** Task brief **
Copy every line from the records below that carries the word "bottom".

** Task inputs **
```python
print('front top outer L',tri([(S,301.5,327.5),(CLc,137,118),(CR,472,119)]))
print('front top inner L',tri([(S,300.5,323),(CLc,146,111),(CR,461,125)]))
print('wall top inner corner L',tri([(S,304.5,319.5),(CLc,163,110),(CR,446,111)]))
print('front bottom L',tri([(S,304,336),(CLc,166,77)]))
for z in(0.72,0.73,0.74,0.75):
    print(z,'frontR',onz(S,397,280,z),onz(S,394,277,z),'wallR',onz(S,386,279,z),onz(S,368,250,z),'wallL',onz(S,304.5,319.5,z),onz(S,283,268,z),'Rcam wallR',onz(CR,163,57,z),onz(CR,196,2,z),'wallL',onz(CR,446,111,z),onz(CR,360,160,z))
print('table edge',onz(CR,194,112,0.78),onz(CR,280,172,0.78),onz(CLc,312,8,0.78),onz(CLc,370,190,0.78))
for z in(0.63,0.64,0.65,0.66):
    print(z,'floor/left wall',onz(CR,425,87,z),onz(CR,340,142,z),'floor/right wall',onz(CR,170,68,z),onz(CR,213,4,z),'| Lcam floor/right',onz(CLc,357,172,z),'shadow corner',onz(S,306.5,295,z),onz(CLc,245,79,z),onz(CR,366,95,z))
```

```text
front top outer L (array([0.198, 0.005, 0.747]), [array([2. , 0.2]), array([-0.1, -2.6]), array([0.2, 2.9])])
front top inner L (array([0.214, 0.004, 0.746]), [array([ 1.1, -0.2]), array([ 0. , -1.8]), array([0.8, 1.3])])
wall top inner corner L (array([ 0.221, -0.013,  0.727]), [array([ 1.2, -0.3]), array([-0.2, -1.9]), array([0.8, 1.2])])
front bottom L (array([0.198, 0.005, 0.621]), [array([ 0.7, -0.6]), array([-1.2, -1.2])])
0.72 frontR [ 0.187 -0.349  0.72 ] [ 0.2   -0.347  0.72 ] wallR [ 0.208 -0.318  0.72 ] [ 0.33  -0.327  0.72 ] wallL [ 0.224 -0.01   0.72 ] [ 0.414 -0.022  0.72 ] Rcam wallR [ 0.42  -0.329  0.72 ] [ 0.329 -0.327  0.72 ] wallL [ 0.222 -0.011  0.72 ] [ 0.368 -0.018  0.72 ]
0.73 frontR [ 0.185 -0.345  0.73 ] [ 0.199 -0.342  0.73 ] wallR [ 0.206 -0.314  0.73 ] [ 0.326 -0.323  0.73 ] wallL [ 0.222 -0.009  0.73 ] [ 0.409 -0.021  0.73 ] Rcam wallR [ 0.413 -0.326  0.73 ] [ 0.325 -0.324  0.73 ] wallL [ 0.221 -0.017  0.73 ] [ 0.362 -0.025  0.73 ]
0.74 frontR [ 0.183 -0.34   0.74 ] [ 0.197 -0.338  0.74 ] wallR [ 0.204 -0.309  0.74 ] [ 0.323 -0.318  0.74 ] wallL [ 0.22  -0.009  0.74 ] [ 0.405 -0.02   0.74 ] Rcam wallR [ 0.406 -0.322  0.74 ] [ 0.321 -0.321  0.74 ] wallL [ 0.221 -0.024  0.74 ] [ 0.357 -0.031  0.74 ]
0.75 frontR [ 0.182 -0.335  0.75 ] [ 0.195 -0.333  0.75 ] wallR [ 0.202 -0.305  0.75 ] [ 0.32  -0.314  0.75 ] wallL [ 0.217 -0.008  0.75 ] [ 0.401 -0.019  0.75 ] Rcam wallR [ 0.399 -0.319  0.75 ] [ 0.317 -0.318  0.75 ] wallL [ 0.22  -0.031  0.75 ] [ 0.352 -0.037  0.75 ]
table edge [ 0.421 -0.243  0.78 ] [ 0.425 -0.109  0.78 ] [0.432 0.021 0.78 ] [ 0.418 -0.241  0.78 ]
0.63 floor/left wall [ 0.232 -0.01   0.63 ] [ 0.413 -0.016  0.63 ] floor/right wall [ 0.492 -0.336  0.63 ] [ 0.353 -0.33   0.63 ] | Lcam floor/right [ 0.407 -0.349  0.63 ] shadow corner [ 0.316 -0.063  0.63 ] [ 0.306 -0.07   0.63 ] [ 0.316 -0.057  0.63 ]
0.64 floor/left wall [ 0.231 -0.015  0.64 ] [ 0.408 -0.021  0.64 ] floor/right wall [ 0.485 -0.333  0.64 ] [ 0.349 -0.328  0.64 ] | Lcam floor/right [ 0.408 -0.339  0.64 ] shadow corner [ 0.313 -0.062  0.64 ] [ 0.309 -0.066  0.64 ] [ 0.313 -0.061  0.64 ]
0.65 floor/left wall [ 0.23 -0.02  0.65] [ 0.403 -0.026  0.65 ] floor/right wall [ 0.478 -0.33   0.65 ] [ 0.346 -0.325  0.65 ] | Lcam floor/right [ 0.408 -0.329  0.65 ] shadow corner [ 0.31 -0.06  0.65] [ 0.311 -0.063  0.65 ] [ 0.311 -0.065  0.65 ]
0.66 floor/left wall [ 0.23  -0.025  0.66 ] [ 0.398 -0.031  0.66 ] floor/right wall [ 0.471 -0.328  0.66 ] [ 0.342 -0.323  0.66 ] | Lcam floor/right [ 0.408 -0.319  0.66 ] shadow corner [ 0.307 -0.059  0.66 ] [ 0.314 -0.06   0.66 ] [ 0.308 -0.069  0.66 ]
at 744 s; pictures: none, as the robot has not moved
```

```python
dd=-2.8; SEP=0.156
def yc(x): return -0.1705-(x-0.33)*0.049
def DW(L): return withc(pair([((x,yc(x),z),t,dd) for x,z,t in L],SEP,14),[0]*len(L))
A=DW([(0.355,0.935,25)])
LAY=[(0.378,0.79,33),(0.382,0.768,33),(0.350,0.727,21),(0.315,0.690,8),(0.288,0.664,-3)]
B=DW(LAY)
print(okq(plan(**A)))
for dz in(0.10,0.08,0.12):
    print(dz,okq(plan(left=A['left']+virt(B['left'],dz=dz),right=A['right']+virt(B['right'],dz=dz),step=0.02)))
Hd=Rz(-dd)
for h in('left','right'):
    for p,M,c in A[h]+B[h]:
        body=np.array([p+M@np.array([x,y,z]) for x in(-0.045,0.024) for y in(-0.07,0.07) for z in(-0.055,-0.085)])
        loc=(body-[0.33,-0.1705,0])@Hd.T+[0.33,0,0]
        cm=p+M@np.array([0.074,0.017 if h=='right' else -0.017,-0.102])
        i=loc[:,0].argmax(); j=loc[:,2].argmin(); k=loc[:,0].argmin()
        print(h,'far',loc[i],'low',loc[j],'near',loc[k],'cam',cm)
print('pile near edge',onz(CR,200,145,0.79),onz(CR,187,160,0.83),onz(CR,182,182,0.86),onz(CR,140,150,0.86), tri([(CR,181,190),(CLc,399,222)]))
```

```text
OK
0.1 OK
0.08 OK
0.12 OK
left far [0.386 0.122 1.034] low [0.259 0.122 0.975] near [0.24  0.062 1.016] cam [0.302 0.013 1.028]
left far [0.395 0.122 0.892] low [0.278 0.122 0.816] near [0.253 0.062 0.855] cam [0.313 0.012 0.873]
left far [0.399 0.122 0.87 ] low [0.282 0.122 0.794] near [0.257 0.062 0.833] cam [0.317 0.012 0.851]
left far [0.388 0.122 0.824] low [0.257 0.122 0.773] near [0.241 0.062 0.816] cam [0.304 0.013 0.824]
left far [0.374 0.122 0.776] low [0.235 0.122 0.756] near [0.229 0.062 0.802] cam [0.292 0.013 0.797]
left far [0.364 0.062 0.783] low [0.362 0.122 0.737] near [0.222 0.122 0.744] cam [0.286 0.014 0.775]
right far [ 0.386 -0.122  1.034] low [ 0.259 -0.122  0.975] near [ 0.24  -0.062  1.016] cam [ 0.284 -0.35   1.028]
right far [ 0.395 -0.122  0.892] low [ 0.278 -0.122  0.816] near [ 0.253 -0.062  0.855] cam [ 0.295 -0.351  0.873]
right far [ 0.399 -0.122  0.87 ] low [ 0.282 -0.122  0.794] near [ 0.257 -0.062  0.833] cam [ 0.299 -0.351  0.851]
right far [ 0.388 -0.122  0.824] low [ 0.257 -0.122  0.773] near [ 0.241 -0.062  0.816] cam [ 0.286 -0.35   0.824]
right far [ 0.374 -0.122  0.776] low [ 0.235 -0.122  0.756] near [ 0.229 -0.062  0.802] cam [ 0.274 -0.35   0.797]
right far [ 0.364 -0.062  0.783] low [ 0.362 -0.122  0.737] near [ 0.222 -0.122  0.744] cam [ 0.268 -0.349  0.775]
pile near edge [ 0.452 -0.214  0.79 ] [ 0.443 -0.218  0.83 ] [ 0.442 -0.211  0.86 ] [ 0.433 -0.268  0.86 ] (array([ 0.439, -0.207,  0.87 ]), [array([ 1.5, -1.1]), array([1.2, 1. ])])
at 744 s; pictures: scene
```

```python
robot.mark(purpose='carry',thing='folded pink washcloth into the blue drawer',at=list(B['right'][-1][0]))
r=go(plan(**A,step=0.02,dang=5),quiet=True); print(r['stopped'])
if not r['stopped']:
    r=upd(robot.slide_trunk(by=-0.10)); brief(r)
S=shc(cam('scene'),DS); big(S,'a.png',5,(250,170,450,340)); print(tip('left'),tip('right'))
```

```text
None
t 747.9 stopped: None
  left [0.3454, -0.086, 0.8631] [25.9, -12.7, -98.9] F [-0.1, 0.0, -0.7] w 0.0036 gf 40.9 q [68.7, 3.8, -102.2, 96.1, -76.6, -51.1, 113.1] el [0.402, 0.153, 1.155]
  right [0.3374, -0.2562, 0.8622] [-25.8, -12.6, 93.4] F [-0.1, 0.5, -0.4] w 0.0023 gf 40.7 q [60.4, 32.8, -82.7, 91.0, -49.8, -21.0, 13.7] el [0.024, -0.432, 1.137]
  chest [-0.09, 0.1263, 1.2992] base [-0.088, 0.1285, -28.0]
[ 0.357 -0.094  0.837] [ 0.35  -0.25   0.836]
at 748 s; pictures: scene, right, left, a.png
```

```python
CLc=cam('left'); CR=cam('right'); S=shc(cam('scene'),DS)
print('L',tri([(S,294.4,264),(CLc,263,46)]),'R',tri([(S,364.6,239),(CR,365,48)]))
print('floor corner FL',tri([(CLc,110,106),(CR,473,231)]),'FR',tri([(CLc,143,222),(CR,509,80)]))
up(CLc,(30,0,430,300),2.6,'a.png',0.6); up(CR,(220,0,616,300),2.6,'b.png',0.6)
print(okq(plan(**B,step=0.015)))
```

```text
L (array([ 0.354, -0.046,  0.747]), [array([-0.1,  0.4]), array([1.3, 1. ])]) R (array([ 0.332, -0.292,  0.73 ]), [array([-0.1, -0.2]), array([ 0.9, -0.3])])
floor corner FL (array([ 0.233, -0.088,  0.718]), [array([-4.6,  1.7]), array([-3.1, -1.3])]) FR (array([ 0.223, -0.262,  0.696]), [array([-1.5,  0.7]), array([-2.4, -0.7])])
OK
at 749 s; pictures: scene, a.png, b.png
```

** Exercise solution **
print('front bottom L',tri([(S,304,336),(CLc,166,77)]))
front bottom L (array([0.198, 0.005, 0.621]), [array([ 0.7, -0.6]), array([-1.2, -1.2])])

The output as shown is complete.